Hero Xtreme 160R: Pros, Cons, Should You Buy One?
We list the positives and negatives so you can decide if the Xtreme 160R is actually worth buying
We recently test rode the Xtreme 160R, Hero’s first attempt at the entry-level performance commuter space, and came back surprised. The bike has a lot going for it, but it isn’t perfect. So if you’re looking to buy the Xtreme 160R, we suggest you take a look at the bike’s strengths and shortcomings.
Superb Suspension Setup
The bike's suspension setup gobbles up uneven roads without feeling nervous or sloppy. Simply put, its well-tuned setup feels soft but does not bottom out easily.
The Xtreme's two-valve motor offers most of its performance in low- to mid-range revs i.e. 3000rpm to 6000rpm, translating in a very usable powerband in the city. Not having to shift gears much means the motor works more effectively, offering fantastic city fuel-efficiency. It’s also extremely refined.
Fun and Light Handling
The Xtreme is most impressive in the handling department. It feels light and nimble, especially in city traffic. A shorter wheelbase and light kerb weight means the Xtreme responds well to the slightest input on the handlebar. In the corners, the 160R feels eager but not twitchy in any way.
The Xtreme 160R is the only bike in its segment to feature a full-LED lighting setup. The low beam on the headlamp is bright and offers a wide spread but the high beam, rather than lighting up the road ahead, is focussed higher.
Lack of Top-end Performance
Unfortunately, the Xtreme 160R struggles at the top-end, taking its own sweet time to reach triple-digit speeds. So if you're out on the highway, you would have to plan overtakes beforehand. The meat of the power lies in between 4000rpm and 6500rpm after which power tapers off.
Instrument Cluster Misses Out on Key Features
The digital console on the Xtreme 160R looks neat with legible fonts. While it reads out information like a tachometer, speedometer, fuel gauge, odometer and trip meter it misses out on gear position and range indicators.

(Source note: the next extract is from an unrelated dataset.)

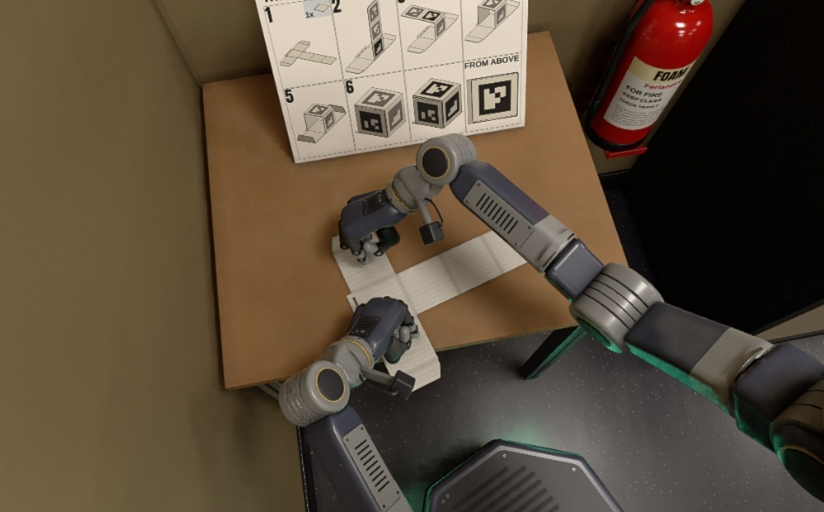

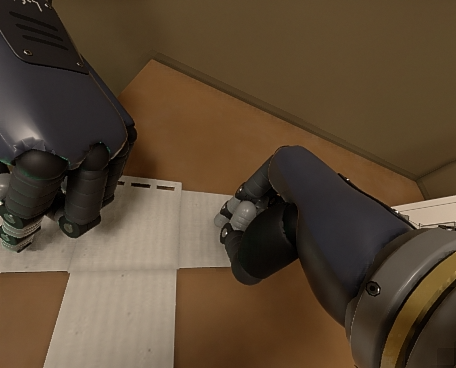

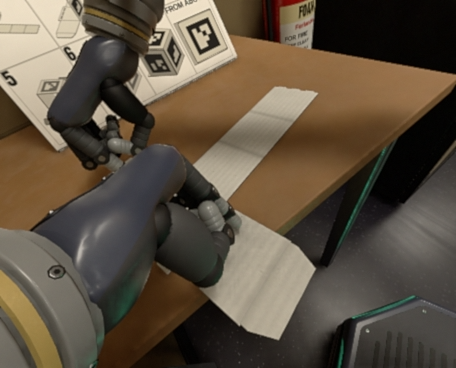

Soft Seat is Uncomfortable For Longer Rides
The bike's soft-cushioned seat is spacious enough for the rider, but could get a bit uncomfortable during longer rides. Due to the bike's compact dimensions, the pillion seat is a tad smaller. Pillions will be perched at the tip of the seat and may have to stretch out to hold on to the integrated grab handles.
Should You Buy One?
The Xtreme 160R ticks all the right boxes. It looks fantastic, is feature packed, gets a torquey motor, and also rides and handles well. Add in a price tag of Rs 99,950 (ex-showroom), and it undercuts most of its rivals making it an excellent proposition.